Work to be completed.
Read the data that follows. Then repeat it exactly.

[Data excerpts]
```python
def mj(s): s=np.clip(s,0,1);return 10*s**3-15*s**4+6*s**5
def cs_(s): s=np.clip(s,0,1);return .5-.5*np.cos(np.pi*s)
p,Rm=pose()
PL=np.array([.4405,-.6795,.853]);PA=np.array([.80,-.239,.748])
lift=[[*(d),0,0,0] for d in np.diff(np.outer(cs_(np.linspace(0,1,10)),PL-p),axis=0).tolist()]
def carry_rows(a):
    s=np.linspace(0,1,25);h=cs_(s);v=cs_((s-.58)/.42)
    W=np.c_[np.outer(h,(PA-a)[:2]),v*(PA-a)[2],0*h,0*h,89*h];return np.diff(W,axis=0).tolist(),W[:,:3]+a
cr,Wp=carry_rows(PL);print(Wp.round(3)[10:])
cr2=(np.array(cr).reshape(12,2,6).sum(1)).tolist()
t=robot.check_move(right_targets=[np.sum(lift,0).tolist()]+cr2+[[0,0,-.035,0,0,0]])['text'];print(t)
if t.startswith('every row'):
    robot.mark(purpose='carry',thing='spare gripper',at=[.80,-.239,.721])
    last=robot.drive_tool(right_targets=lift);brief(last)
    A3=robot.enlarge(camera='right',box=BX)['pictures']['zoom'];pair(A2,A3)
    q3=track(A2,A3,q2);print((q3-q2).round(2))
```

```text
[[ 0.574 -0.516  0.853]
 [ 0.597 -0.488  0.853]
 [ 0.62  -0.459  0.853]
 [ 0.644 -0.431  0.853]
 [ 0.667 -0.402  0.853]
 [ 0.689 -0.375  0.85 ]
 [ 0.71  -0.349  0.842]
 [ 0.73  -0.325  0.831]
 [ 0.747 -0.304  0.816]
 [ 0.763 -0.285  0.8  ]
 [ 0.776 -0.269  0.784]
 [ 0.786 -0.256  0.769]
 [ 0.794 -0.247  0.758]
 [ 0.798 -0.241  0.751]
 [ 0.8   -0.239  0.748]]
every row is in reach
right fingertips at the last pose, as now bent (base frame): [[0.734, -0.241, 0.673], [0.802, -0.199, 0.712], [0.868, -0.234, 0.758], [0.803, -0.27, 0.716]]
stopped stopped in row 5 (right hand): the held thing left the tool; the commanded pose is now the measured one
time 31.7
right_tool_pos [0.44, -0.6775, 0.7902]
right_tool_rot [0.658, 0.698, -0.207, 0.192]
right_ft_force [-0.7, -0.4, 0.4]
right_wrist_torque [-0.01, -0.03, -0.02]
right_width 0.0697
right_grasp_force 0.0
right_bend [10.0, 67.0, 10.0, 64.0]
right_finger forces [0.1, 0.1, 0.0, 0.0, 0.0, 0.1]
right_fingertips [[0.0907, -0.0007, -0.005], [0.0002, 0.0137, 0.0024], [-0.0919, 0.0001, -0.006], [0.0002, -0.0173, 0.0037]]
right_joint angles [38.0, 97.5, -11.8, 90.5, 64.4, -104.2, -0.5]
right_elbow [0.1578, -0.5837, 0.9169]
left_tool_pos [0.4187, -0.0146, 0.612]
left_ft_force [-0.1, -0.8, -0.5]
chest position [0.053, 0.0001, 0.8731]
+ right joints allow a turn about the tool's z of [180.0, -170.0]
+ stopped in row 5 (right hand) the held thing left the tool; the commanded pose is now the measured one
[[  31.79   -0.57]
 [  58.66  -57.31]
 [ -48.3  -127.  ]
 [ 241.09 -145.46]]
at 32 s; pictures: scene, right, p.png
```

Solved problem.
```python
def mj(s): s=np.clip(s,0,1);return 10*s**3-15*s**4+6*s**5
def cs_(s): s=np.clip(s,0,1);return .5-.5*np.cos(np.pi*s)
p,Rm=pose()
PL=np.array([.4405,-.6795,.853]);PA=np.array([.80,-.239,.748])
lift=[[*(d),0,0,0] for d in np.diff(np.outer(cs_(np.linspace(0,1,10)),PL-p),axis=0).tolist()]
def carry_rows(a):
    s=np.linspace(0,1,25);h=cs_(s);v=cs_((s-.58)/.42)
    W=np.c_[np.outer(h,(PA-a)[:2]),v*(PA-a)[2],0*h,0*h,89*h];return np.diff(W,axis=0).tolist(),W[:,:3]+a
cr,Wp=carry_rows(PL);print(Wp.round(3)[10:])
cr2=(np.array(cr).reshape(12,2,6).sum(1)).tolist()
t=robot.check_move(right_targets=[np.sum(lift,0).tolist()]+cr2+[[0,0,-.035,0,0,0]])['text'];print(t)
if t.startswith('every row'):
    robot.mark(purpose='carry',thing='spare gripper',at=[.80,-.239,.721])
    last=robot.drive_tool(right_targets=lift);brief(last)
    A3=robot.enlarge(camera='right',box=BX)['pictures']['zoom'];pair(A2,A3)
    q3=track(A2,A3,q2);print((q3-q2).round(2))
```

```text
[[ 0.574 -0.516  0.853]
 [ 0.597 -0.488  0.853]
 [ 0.62  -0.459  0.853]
 [ 0.644 -0.431  0.853]
 [ 0.667 -0.402  0.853]
 [ 0.689 -0.375  0.85 ]
 [ 0.71  -0.349  0.842]
 [ 0.73  -0.325  0.831]
 [ 0.747 -0.304  0.816]
 [ 0.763 -0.285  0.8  ]
 [ 0.776 -0.269  0.784]
 [ 0.786 -0.256  0.769]
 [ 0.794 -0.247  0.758]
 [ 0.798 -0.241  0.751]
 [ 0.8   -0.239  0.748]]
every row is in reach
right fingertips at the last pose, as now bent (base frame): [[0.734, -0.241, 0.673], [0.802, -0.199, 0.712], [0.868, -0.234, 0.758], [0.803, -0.27, 0.716]]
stopped stopped in row 5 (right hand): the held thing left the tool; the commanded pose is now the measured one
time 31.7
right_tool_pos [0.44, -0.6775, 0.7902]
right_tool_rot [0.658, 0.698, -0.207, 0.192]
right_ft_force [-0.7, -0.4, 0.4]
right_wrist_torque [-0.01, -0.03, -0.02]
right_width 0.0697
right_grasp_force 0.0
right_bend [10.0, 67.0, 10.0, 64.0]
right_finger forces [0.1, 0.1, 0.0, 0.0, 0.0, 0.1]
right_fingertips [[0.0907, -0.0007, -0.005], [0.0002, 0.0137, 0.0024], [-0.0919, 0.0001, -0.006], [0.0002, -0.0173, 0.0037]]
right_joint angles [38.0, 97.5, -11.8, 90.5, 64.4, -104.2, -0.5]
right_elbow [0.1578, -0.5837, 0.9169]
left_tool_pos [0.4187, -0.0146, 0.612]
left_ft_force [-0.1, -0.8, -0.5]
chest position [0.053, 0.0001, 0.8731]
+ right joints allow a turn about the tool's z of [180.0, -170.0]
+ stopped in row 5 (right hand) the held thing left the tool; the commanded pose is now the measured one
[[  31.79   -0.57]
 [  58.66  -57.31]
 [ -48.3  -127.  ]
 [ 241.09 -145.46]]
at 32 s; pictures: scene, right, p.png
```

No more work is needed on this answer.